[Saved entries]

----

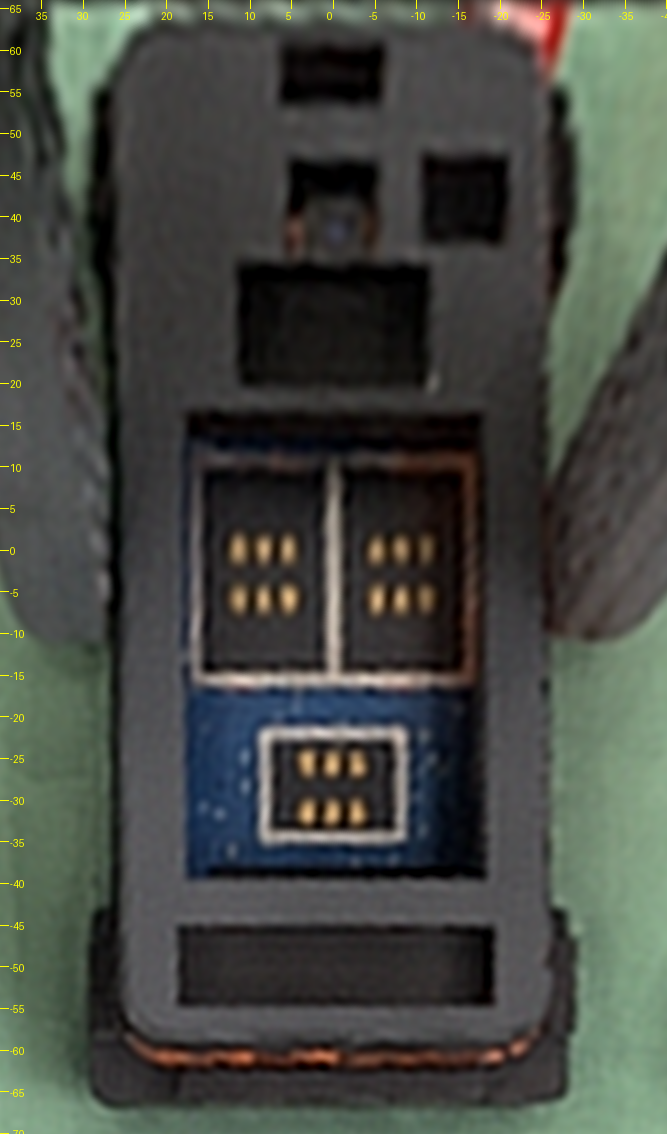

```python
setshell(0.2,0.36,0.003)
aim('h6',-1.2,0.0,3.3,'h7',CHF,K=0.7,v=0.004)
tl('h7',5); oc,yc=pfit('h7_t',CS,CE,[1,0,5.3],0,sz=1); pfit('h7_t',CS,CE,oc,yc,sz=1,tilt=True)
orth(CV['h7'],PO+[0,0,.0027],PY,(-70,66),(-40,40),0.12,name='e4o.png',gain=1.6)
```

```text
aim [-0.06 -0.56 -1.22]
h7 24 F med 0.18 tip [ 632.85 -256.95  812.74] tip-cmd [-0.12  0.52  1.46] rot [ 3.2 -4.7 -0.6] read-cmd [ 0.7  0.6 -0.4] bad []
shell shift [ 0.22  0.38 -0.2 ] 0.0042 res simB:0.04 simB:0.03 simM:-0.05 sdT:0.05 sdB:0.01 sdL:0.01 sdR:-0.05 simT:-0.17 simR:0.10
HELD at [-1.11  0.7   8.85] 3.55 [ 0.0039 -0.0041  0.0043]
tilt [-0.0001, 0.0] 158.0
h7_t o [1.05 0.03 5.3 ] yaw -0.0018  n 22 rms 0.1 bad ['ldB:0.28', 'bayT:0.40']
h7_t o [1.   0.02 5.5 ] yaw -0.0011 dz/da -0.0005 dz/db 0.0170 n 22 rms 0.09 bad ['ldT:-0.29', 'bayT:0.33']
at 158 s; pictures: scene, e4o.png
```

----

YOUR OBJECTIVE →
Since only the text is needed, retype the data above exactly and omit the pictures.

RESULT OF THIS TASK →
```python
setshell(0.2,0.36,0.003)
aim('h6',-1.2,0.0,3.3,'h7',CHF,K=0.7,v=0.004)
tl('h7',5); oc,yc=pfit('h7_t',CS,CE,[1,0,5.3],0,sz=1); pfit('h7_t',CS,CE,oc,yc,sz=1,tilt=True)
orth(CV['h7'],PO+[0,0,.0027],PY,(-70,66),(-40,40),0.12,name='e4o.png',gain=1.6)
```

```text
aim [-0.06 -0.56 -1.22]
h7 24 F med 0.18 tip [ 632.85 -256.95  812.74] tip-cmd [-0.12  0.52  1.46] rot [ 3.2 -4.7 -0.6] read-cmd [ 0.7  0.6 -0.4] bad []
shell shift [ 0.22  0.38 -0.2 ] 0.0042 res simB:0.04 simB:0.03 simM:-0.05 sdT:0.05 sdB:0.01 sdL:0.01 sdR:-0.05 simT:-0.17 simR:0.10
HELD at [-1.11  0.7   8.85] 3.55 [ 0.0039 -0.0041  0.0043]
tilt [-0.0001, 0.0] 158.0
h7_t o [1.05 0.03 5.3 ] yaw -0.0018  n 22 rms 0.1 bad ['ldB:0.28', 'bayT:0.40']
h7_t o [1.   0.02 5.5 ] yaw -0.0011 dz/da -0.0005 dz/db 0.0170 n 22 rms 0.09 bad ['ldT:-0.29', 'bayT:0.33']
at 158 s; pictures: scene, e4o.png
```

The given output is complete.